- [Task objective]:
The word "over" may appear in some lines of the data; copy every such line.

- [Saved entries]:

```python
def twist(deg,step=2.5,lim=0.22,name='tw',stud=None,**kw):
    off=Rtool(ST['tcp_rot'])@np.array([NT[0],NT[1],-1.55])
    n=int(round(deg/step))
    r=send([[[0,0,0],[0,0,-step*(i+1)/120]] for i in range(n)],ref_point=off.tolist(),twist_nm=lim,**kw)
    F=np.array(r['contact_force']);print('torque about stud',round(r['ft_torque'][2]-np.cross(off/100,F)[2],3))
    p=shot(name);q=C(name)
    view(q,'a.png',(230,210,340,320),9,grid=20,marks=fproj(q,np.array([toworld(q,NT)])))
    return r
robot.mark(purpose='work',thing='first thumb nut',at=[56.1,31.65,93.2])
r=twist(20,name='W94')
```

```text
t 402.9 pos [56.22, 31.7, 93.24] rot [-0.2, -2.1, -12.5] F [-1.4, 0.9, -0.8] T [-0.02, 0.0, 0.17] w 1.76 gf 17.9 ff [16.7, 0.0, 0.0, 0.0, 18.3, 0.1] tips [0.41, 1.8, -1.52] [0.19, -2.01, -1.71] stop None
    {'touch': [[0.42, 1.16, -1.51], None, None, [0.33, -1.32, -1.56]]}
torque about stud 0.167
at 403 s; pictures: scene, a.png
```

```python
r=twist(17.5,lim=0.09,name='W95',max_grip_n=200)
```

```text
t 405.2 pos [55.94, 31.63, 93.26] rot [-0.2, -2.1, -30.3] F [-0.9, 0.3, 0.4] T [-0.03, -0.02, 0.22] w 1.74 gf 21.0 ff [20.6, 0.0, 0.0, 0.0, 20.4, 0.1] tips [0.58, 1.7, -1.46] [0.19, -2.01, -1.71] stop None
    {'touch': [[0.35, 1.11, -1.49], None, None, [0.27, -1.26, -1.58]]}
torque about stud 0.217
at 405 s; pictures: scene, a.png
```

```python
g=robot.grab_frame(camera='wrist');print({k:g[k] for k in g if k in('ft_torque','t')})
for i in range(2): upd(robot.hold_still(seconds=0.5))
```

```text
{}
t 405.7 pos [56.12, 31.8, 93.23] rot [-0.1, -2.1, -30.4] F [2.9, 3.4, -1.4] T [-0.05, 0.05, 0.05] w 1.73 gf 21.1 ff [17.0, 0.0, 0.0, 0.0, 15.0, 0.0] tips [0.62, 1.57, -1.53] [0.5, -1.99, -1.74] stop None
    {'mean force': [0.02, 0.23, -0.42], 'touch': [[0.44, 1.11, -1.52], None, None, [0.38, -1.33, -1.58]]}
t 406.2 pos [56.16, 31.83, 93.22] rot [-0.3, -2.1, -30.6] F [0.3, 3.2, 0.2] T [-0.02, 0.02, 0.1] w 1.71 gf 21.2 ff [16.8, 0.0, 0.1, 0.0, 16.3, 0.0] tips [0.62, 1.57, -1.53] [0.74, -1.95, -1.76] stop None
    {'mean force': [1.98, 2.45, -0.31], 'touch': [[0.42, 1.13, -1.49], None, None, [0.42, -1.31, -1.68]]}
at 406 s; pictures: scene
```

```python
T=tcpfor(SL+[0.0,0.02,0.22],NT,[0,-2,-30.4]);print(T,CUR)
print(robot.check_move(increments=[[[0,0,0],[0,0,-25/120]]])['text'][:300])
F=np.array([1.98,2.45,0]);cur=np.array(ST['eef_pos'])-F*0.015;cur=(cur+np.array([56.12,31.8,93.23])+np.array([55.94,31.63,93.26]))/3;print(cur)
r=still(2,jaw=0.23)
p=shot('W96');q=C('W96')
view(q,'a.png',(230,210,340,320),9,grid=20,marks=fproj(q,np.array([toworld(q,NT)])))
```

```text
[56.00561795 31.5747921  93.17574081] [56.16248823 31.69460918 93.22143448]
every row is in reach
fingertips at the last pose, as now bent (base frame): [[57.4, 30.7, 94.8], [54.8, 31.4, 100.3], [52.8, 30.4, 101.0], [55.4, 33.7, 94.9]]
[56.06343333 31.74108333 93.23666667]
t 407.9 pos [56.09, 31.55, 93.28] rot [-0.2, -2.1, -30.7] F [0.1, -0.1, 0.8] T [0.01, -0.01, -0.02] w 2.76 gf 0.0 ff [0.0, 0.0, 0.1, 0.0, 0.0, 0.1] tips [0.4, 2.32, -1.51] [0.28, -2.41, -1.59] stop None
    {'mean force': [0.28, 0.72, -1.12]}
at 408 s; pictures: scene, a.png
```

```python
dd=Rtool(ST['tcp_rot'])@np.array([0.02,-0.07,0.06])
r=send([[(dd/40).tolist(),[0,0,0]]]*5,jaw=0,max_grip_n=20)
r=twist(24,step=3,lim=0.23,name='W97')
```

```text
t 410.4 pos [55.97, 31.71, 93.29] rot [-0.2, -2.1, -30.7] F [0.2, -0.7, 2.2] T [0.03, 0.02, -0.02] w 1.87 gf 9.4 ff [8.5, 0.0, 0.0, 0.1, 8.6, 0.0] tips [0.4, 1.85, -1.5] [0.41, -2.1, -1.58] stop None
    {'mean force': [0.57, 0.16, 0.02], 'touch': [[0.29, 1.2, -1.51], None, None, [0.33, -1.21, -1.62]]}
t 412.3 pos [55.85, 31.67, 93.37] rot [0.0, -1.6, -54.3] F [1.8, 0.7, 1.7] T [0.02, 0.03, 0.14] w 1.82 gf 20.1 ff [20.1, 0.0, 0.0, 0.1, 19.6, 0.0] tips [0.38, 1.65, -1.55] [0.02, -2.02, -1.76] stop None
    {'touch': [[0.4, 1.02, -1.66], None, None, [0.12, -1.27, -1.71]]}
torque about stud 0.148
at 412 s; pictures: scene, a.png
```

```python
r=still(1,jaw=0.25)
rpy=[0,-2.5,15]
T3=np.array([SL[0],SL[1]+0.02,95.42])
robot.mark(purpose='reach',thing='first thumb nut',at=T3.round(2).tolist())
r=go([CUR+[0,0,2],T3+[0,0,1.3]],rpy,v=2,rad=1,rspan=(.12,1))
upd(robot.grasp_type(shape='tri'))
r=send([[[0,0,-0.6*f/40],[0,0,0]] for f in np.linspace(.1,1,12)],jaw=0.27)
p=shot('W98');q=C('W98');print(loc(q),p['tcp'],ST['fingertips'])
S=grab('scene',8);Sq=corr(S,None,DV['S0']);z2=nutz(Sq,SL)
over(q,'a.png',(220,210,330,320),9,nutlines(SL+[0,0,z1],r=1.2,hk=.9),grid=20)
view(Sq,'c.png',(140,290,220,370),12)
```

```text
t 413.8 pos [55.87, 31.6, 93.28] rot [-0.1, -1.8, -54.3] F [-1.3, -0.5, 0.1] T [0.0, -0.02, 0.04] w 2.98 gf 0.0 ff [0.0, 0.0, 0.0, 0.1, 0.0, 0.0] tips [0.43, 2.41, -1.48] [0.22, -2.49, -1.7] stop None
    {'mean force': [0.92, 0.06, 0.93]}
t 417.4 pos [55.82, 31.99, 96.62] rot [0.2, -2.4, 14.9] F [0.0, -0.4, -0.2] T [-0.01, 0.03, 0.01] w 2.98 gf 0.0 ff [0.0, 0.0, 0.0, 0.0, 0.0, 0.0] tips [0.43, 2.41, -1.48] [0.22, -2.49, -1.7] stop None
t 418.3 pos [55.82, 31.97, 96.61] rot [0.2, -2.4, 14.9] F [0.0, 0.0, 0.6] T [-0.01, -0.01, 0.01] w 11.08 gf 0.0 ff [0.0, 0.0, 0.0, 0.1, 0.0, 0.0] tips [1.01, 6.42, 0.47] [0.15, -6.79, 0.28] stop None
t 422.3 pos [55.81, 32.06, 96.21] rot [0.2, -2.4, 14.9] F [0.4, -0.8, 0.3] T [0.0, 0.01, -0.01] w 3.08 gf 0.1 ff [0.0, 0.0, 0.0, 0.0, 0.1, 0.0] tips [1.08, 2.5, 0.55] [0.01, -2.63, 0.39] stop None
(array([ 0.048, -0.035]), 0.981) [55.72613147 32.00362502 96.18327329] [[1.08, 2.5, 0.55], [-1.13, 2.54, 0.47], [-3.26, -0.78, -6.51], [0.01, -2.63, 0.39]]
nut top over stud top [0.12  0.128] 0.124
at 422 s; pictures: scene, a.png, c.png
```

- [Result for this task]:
over(q,'a.png',(220,210,330,320),9,nutlines(SL+[0,0,z1],r=1.2,hk=.9),grid=20)
nut top over stud top [0.12  0.128] 0.124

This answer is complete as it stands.